Letter to Isaac McPherson, Aug. 13, 1813

"If a nation expects to be ignorant and free, in a state of civilization, it expects what never was and never will be."

Letter to Colonel Charles Yancey, Jan. 6, 1816

"Books may be classed from the faculties of the mind."

Thomas Jeffersons Catalogue of Books, 1783

"Besides the comfort of knowledge, every science is auxiliary to every other."

Letter to Thomas Mann Randolph, Aug. 27, 1786

"Ours are the only farmers who can read Homer."

Letter to St.

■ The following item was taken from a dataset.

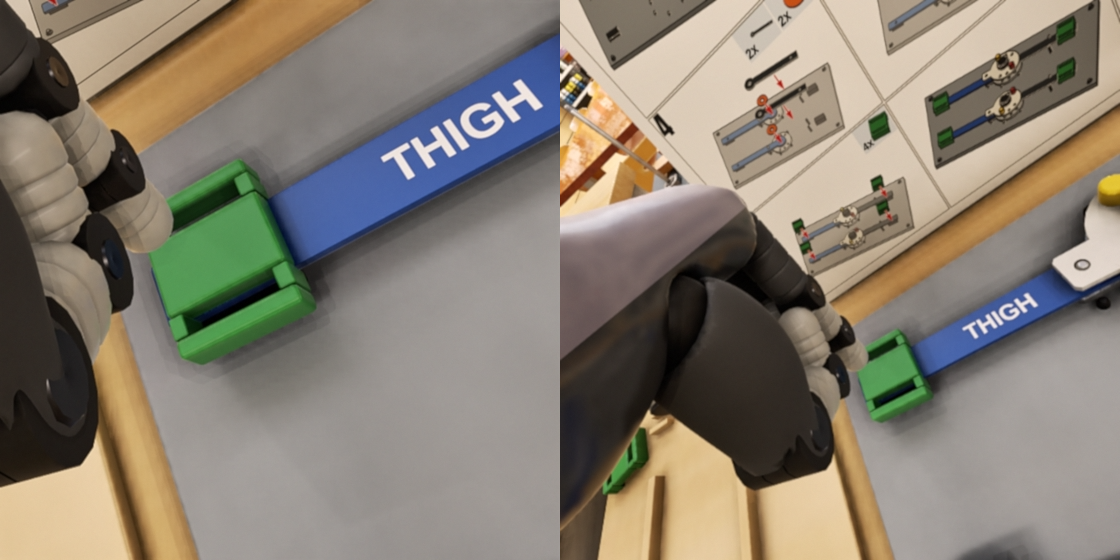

John de Crvcoeur, Jan. 15, 1787

"When men of sober age travel, they gather knowledge which they may apply usefully for their country."

Letter to Peter Carr, Aug. 10, 1787

"The field of knowledge is the common property of all mankind."

Letter to Henry Dearborn, June 22, 1807

"Letters are not the first, but the last step in the progression from barbarism to civilization."

Letter to James Pemberton, June 21, 1808

"The boys of the rising generation are to be the men of the next, and the sole guardians of the principles we deliver over to them."

Letter to Samuel Knox, Feb. 12, 1810

"No one more sincerely wishes the spread of information among mankind than I do, and none has greater confidence in its effect towards supporting free and good government."

Letter to the Trustees of the Lottery for East Tennessee College, May 6, 1810

"The wise know their weakness too well to assume infallibility: and he who knows most, knows best how little he knows."

Extract from Thomas Jeffersons Batture Pamphlet, Feb. 25, 1812

"Enlighten the people generally, and tyranny and oppressions of body and mind will vanish like evil spirits at the dawn of day."

Letter to Pierre Samuel Du Pont de Nemours, April 24, 1816

"I look to the diffusion of light and education as the resource most to be relied on for ameliorating the condition, promoting the virtue and advancing the happiness of man."

Letter to Cornelius C. Blatchly, Oct. 21, 1822

"The qualifications for self government in society are not innate. They are the result of habit and long training."